MEPNews.id – Surabaya Language Festival, yang diselenggarakan Lingua Franca Community di Siola Convention Hall 14 September 209, punya gawe khusus. Bertajuk “celebrating linguistic diversity” dan bertujuan menunjukkan keanekaragaman bahasa di kota Surabaya, acara kali ini diwarnai deklarasi semangat antidiskriminasi.

Lingua Franca Community merupakan komunitas yang digalang sejumlah mahasiswa dengan minat di bidang pelestarian bahasa. Komunitas yang didirikan 2018 ini terinspirasi dari keinginan merawat kemajemukan di Surabaya. Surabaya Language Festival tahun ini adalah edisi kedua. Yang pertama, dilaksanakan 4 Agustus 2018 di lokasi yang sama.

Acara dibuka dengan sambutan dari Antiek Sugiharti, Kepala Dinas Budaya dan Pariwisata Kota Surabaya. Selain itu, hadir Sunohara Yuko selaku Wakil Bidang Informasi, Pendidikan, dan Kebudayaan Konsulat Jenderal Jepang.

Yang dipresentasikan pada Surabaya Language Festival tahun ini adalah Bahasa Isyarat Indonesia (BISINDO), Sunda, Bali, Madura, Lamaholot, Selayaran, Belanda, dan Jepang. Pembicara yang hadir relawan dari berbagai komunitas. Mulai dari mahasiswa, guru, dosen, freelancer, hingga praktisi kesehatan. Materi yang diangkat adalah aspek-aspek sosio-kultural dari setiap bahasa yang mereka wakili. Acara ini menyiratkan pesan bahwa setiap bahasa patut dilestarikan karena memiliki keunikannya masing-masing.

Ario Bimo Utomo, penggagas sekaligus penanggung jawab Surabaya Language Festival, mengatakan acara ini bertujuan menonjolkan karakter Surabaya yang toleran dan multikultural. “Dulu, keberanian disimbolkan dengan keteguhan melawan penjajah. Keberanian di era modern sekarang disimbolkan dengan keberanian menjalin persahabatan,” ujar Ario dalam sambutannya.

Penandatanganan deklarasi semangat antidiskriminasi.

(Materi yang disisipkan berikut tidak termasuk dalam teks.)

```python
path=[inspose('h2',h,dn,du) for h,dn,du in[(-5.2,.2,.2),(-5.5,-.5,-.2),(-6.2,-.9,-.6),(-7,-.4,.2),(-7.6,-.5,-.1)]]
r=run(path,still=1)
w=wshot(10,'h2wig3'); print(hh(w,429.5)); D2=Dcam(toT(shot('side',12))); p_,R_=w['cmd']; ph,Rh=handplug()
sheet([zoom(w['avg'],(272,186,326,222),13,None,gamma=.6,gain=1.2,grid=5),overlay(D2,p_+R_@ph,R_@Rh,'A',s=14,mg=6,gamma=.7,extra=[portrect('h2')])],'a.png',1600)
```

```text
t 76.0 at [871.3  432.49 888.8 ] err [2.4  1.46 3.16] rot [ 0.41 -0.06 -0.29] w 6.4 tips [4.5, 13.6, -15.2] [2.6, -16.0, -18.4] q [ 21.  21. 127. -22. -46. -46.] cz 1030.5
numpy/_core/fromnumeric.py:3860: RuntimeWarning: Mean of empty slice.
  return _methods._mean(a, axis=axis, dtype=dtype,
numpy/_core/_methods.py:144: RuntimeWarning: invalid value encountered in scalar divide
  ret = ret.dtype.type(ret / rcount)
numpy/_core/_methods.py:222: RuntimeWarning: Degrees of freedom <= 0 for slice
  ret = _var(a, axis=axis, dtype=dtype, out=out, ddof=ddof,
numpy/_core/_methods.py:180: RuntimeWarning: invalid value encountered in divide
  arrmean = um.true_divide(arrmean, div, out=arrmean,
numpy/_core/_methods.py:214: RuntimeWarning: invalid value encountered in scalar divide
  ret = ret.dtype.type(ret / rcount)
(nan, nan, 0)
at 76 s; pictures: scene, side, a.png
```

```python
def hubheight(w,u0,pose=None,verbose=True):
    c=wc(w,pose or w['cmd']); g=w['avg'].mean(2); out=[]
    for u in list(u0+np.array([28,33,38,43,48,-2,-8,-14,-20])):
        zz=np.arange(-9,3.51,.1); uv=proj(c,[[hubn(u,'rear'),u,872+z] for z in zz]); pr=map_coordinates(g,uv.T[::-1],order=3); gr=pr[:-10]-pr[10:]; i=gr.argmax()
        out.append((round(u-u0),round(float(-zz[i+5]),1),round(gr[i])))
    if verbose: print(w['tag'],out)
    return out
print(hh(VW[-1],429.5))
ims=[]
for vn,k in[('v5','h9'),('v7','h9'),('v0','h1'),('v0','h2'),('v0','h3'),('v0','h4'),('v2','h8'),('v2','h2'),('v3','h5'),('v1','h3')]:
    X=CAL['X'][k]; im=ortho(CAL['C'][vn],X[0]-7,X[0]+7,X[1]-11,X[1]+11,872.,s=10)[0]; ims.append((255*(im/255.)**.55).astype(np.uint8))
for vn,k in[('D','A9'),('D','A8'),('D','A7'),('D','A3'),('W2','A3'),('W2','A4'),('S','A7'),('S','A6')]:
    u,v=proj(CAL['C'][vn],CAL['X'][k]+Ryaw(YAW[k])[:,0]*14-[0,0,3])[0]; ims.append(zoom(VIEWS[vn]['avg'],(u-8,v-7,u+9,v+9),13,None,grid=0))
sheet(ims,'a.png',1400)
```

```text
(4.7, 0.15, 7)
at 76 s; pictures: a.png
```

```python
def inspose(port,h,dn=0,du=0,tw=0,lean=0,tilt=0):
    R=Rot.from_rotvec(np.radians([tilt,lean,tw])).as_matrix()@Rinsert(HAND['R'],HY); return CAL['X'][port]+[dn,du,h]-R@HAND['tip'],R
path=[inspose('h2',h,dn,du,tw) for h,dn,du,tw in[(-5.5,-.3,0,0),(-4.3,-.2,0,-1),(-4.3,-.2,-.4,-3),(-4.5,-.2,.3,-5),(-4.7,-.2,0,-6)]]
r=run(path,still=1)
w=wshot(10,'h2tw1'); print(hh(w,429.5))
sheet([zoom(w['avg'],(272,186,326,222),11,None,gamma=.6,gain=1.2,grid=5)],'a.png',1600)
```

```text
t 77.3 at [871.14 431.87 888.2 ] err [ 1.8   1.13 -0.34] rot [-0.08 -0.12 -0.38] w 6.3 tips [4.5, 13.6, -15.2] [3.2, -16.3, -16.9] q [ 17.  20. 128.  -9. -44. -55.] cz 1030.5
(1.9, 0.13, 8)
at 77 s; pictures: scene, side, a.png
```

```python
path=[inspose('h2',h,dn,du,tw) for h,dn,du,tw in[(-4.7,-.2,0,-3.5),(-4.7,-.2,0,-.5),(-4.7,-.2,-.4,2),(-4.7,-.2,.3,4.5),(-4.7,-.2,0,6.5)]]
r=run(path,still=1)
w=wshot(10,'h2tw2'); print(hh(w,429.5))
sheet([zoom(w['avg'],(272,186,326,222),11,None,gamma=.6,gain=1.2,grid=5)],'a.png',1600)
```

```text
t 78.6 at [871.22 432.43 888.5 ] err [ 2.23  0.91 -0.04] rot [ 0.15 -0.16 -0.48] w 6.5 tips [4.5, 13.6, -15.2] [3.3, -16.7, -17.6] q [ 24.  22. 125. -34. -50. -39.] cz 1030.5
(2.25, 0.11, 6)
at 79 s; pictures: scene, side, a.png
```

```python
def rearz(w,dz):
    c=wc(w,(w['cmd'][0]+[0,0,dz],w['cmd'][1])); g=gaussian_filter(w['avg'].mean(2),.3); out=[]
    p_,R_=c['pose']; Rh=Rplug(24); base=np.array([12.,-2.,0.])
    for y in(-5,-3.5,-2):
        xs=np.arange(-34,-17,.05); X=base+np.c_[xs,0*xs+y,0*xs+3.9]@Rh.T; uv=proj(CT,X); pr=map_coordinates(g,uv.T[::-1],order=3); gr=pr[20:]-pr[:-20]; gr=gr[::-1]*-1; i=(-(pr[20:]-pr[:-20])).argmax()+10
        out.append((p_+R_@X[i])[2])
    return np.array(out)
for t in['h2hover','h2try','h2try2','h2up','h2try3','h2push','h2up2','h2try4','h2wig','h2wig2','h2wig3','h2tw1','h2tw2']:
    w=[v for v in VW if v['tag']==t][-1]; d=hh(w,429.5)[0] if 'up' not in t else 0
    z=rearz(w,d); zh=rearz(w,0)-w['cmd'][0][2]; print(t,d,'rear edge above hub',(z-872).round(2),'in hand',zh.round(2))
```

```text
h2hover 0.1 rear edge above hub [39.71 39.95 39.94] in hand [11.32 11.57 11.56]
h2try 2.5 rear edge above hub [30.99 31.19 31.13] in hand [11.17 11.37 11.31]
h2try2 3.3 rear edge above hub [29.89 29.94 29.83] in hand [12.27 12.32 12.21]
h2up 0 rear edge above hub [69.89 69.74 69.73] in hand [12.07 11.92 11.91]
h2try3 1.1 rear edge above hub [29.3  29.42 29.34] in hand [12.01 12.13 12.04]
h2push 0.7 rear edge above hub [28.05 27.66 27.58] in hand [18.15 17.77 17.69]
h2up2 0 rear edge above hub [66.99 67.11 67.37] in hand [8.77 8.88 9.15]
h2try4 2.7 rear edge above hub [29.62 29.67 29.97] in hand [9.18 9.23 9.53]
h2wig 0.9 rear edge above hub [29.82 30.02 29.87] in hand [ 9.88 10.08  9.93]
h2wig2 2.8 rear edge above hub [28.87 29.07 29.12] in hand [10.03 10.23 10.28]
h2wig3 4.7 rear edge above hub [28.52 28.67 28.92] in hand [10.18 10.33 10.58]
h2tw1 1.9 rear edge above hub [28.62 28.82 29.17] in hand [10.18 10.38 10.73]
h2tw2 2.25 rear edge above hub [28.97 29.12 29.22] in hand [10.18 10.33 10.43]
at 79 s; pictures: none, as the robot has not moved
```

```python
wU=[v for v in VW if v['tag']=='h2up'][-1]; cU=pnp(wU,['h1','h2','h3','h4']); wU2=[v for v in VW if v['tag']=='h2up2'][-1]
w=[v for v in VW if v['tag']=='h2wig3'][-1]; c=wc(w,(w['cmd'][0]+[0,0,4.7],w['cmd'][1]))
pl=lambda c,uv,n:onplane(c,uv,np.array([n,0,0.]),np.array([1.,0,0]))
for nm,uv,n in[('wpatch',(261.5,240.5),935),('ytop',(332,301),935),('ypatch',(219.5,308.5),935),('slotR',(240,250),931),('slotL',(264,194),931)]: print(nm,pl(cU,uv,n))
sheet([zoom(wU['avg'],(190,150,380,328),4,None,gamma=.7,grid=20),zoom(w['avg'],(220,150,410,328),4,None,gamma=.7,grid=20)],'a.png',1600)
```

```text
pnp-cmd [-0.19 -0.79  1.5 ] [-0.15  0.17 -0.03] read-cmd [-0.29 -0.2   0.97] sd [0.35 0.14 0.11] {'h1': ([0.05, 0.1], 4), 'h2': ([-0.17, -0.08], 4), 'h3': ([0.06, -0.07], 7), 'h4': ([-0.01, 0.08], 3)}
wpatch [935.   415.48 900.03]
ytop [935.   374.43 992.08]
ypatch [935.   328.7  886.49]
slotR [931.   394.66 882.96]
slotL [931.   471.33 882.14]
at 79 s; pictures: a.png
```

Acara ditutup dengan deklarasi yang disusun seluruh pembicara. Isi deklarasi tersebut adalah (1) memahami bahwa Surabaya merupakan cerminan dari Indonesia yang multikultural; (2) Menolak segala bentuk diskriminasi SARA; (3) Mendukung gerakan inklusivitas yang lebih menjangkau banyak kelompok masyarakat di Surabaya; dan (4) Mengakui bahwa apresiasi bahasa adalah salah satu media membangun komunitas yang toleran. Deklarasi dipandu ketua Surabaya Language Festival, Daffa Izzulhaq.

“Acara ini membuat saya lebih mengenal budaya-budaya yang ada di luar saya. Surabaya Language Festival menunjukkan, edukasi budaya dapat dilakukan melalui cara menyenangkan,” kata Gede Resnadiasa, perwakilan bahasa Bali.

Bagi Resna, acara ini berkesan karena rupanya masih banyak kaum muda yang peduli dengan identitasnya. (*)

Facebook Comments

Comments are closed.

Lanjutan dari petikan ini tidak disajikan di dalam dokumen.